## A question on power

Let $$A = \begin{bmatrix} 5 & -2\\ 6 & -2 \end{bmatrix}$$ and let $$x = \begin{bmatrix} 2\\ 3 \end{bmatrix}$$. We will compute the following:

1. $$Ax$$

2. $$A^2x$$

3. $$A^{1000}x$$

The first two parts are straightforward to compute. However, computing $$A^{1000}x$$ seems to involve a lot of work, especially if done by hand. Is there a better way than brute force?

Note that $$Ax = \begin{bmatrix} 5 & -2\\ 6 & -2 \end{bmatrix} \begin{bmatrix}2\\3\end{bmatrix} = \begin{bmatrix} 10 - 6\\12 -6\end{bmatrix} = \begin{bmatrix} 4\\ 6\end{bmatrix}.$$

But $$\begin{bmatrix} 4\\ 6\end{bmatrix} = 2\begin{bmatrix} 2\\ 3\end{bmatrix} = 2x$$! Hence, when we multiply $$x$$ on the left by $$A$$, it is the same as doubling $$x$$. So $$A^2x = 4x=\begin{bmatrix} 8 \\12\end{bmatrix}$$. And in general, $$A^kx = 2^kx$$. So $$A^{1000}x = 2^{1000} \begin{bmatrix} 2 \\ 3 \end{bmatrix}.$$

However, if we had $$x = \begin{bmatrix} 1\\1\end{bmatrix}$$, we wouldn't be able do something similar to the above since $$A\begin{bmatrix} 1\\1\end{bmatrix} =\begin{bmatrix} 3\\4\end{bmatrix}$$ is not a scalar multiple of $$\begin{bmatrix} 1\\1\end{bmatrix}$$.
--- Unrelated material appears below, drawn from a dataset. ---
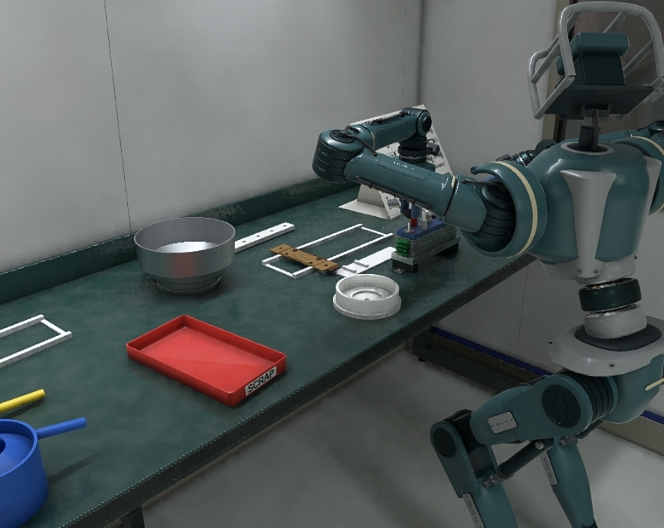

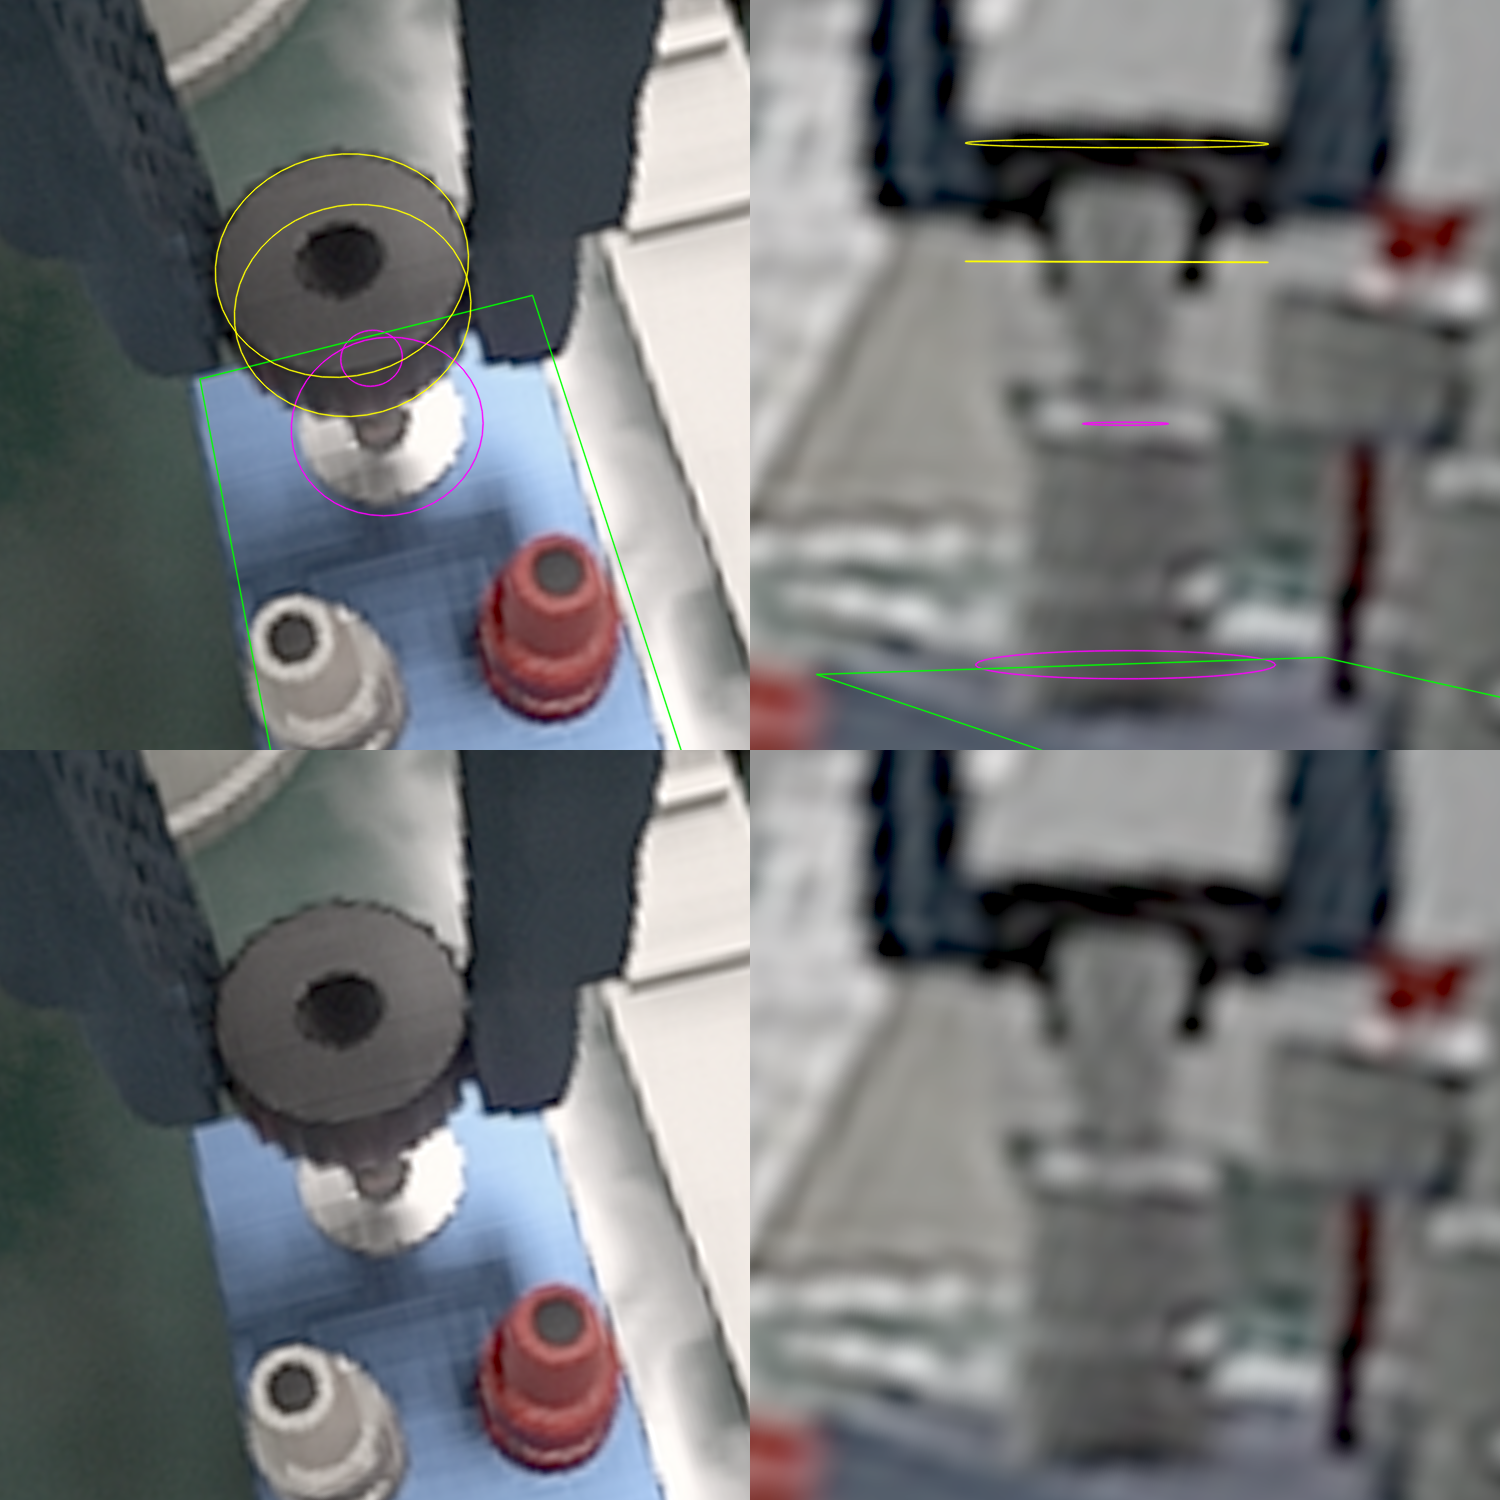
Fortunately, there is another way. Let $$P = \begin{bmatrix} 2 & 1\\ 3 & 2 \end{bmatrix}$$ and let $$D = \begin{bmatrix} 2 & 0\\ 0 & 1 \end{bmatrix}$$. Then $$P^{-1} = \begin{bmatrix} 2 & -1\\ -3 & 2 \end{bmatrix}$$. One can check that $$A = PDP^{-1}$$.

Now, note that $A^2 = PDP^{-1}PDP^{-1} = PDDP^{-1} = P D^2 P^{-1},$ and $A^3 = AA^2 = PDP^{-1}PD^2P^{-1} = PDD^2P^{-1} = P D^3 P^{-1}.$ In general, we will have $$A^k = P D^k P^{-1}.$$

Since $$D$$ is a diagonal matrix, $$D^k$$ is obtained from $$D$$ by raising each diagonal entry in $$D$$ to the power $$k$$. This makes computing $$A^k$$ quite easy. In particular, $$A^{1000} = P \begin{bmatrix} 2^{1000} & 0 \\ 0 & 1 \end{bmatrix}P^{-1}$$.

There remains one mystery. How does one find the matrices $$P$$ and $$D$$? Answering that question will take us to the topic of eigenvalues and eigenvectors.

## Exercises

Let $$A$$ be as above.

1. Compute $$A^{10000} \begin{bmatrix} 1 \\ 2\end{bmatrix}$$.

2. Compute $$A^{10} \begin{bmatrix} 1 \\ 0\end{bmatrix}$$.